Я думаю, результаты кардиограмм сохраняются на твоем компьютере?— Дальше что?
— Хочу взглянуть на одну.
— Слушай, не усложняй себе жизнь, — ответил Вася. — Шуруй наверх, в архив.
— Да был я там. Ее там нет. Сделай одолжение, посмотри у себя.
— А что конкретно интересует, товарищ доктор?
Когда Кузнецов сказал, Рязанский расширил глаза. Затем он медленно склонил голову в шутливом поклоне.
— Ну и ну… Привалило тебе счастье, а?
Пусть он думает, что меня приставили лечить Павличенко…
Вася набрал имя на клавиатуре компьютера.
— Данные остаются в банке около месяца. Затем они стираются, — сообщил Вася. Он был уже серьезен. — Пленки, знаешь ли, не хватает. Ее потом опять пускают в дело. Ты хоть знаешь, когда примерно была сделана кардиограмма? Я вообще не помню, чтобы я ее делал. Возможно, была не моя смена.
— Я думаю, в течение последнего месяца.
— Ага, вот оно, — провозгласил Рязанский. — Иди смотри.
Кузнецов подошел.
— Слушай, я бы хотел посмотреть каждый участок мозга крупным планом. Это возможно?
— Запросто.
Обследовав все участки мозга Павличенко, Александр выяснил все, что нужно. Налицо обширный инфаркт левой стороны головного мозга.
Но как же это может быть? Ведь по данным компьютера наверху у Павличенко нет никаких отклонений… Кардиограмма не показывала никаких значительных отклонений… А здесь все свидетельствует об обширном ударе. А как могло случиться, что об этом никому не известно?
Что-то тут явно не так. Что-то подтасовано.
И тут он заметил на мониторе дату съемки.
7 ноября.
Итак, согласно дате, обследование проводилось 7 ноября. То есть через два дня.
В одном из кабинетов Первого главного управления КГБ, расположенного на окраине Москвы, раздались частые гудки компьютера. Система тревоги была подсоединена к детектору вторжения. Она должна была немедленно сообщать о проникновении в секретную компьютерную сеть.
На мониторе одна за другой вспыхнули надписи.
Проникновение в секретную сеть.
Кремлевская больница.
Отделение внутренних болезней.
Терминал 3028.
Последовала короткая пауза, во время которой в памяти компьютера производилось сличение кода входа в банк данных со списком персонала больницы, затем возникла еще одна надпись:
АЛЕКСАНДР КУЗНЕЦОВ.
67
Москва
Кафе было очень простое, даже уродливое. Оно было заставлено маленькими столиками, у которых стоя ели люди. Народу было очень мало, воняло горелым жиром, стекла окон запотели от дыхания. Длинная молчаливая очередь стояла вдоль стойки. Люди передвигали подносы со стаканами сметаны и тарелками с пельменями к кассе. Две седые женщины выкладывали на стойку хрустящие золотисто-коричневые пирожки.

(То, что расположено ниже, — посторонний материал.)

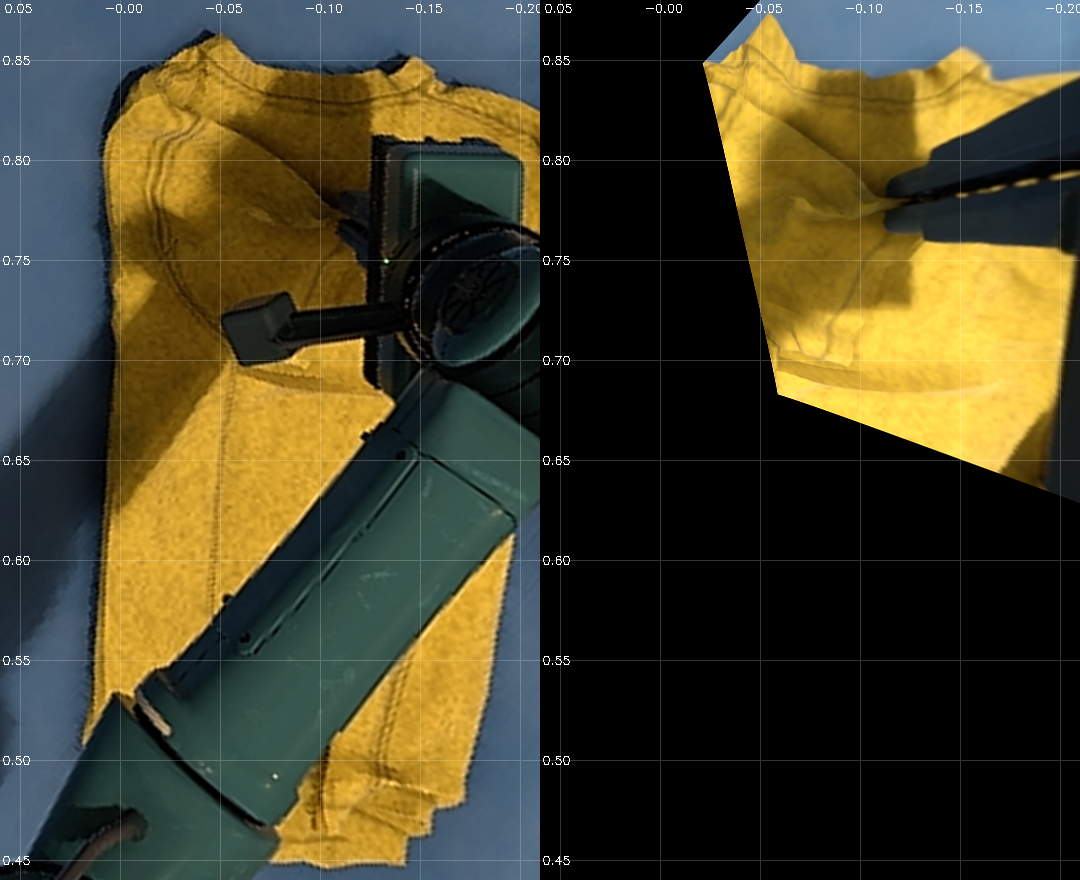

Оказалось, что пельмени — это маленькие кусочки сероватого мяса, завернутые в бледное тесто, проваренные и политые сметаной. На вкус они оказались лучше, чем на вид. Пирожки же можно было назвать вкусными. Стоун запил пирожок стаканом кофе с молоком. Это, конечно, был не настоящий кофе, а какой-то жалкий эрзац, предусмотрительно забеленный горячим молоком.
— Я больше не могу оставаться у тебя, — задумчиво произнес Чарли, жуя пирожок и запивая его кофе. — Это опасно и для тебя, и для меня.